Wie geht John Keane mit diesem exemplarischen und doch untypischen Leben im europäisch-atlantischen Radikalismus des späten achtzehnten Jahrhunderts um? In seiner Biographie möchte der Politologe Historiker sein: Die Darstellung folgt einem oft unreflektierten narrativen Duktus. Das liest sich zweifellos gut, aber kaum einmal wird innegehalten, um über Charakter oder Werk Paines zusammenfassend zu räsonieren. Und gerade die politiktheoretischen und ideengeschichtlichen Passagen wünschte man sich manchmal etwas tiefer schürfend. Keane setzt eindeutig und rigoros darauf, seinen Helden für die Gegenwart zu reklamieren und Paines Gedanken eine unmittelbare Aktualität für das späte zwanzigste Jahrhundert zu geben, die sie nicht haben können. Erscheinen uns Paines Schriften wirklich "geradezu unheimlich . . . vertraut", wie der Autor behauptet? Und wäre das notwendig, um eine Biographie zu rechtfertigen und Leser für sie zu gewinnen?
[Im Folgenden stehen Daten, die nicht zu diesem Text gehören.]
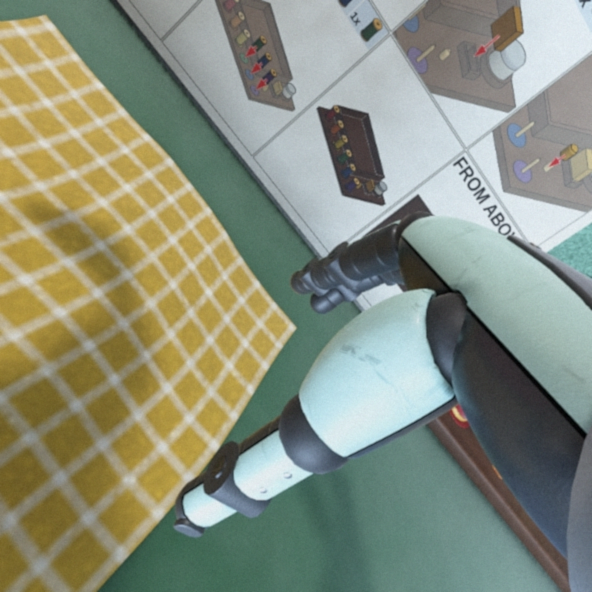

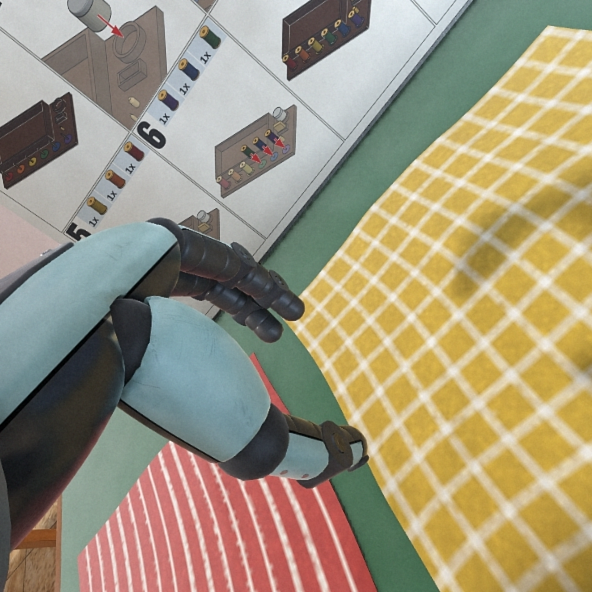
So muß man ein wenig zwischen den Zeilen lesen, um das eigentlich Spannende an diesem Leben zu erkennen: das Dilemma des Handwerkers, der an die Zeit des "common man" glaubte, aber politisch in ihr immer wieder scheiterte, weil Republik, Egalitarismus und Menschenrechte am Ende doch nicht von seinesgleichen, sondern von einer quasi-aristokratischen Elite gemacht wurden, deren Lebensstil und politische Umgangsformen Paine fremd blieben. Paine konnte schreiben, begnadet politisch schreiben, aber er verstand es nicht, politisch zu handeln; noch nicht einmal, eine gute Rede zu halten. Und ob man es bedauert oder nicht: Der Einfluß des geschriebenen Wortes, des geschliffenen und doch aktuellen politischen Traktats, ist in der audiovisuellen Demokratie unserer Gegenwart denkbar gering geworden. Deshalb hätte Paine heute wahrscheinlich noch geringere Chancen als vor zweihundert Jahren. PAUL NOLTE

John Keane: "Thomas Paine". Ein Leben für die Menschenrechte. Claassen Verlag, Hildesheim 1998. 545 S., geb., 68,- DM.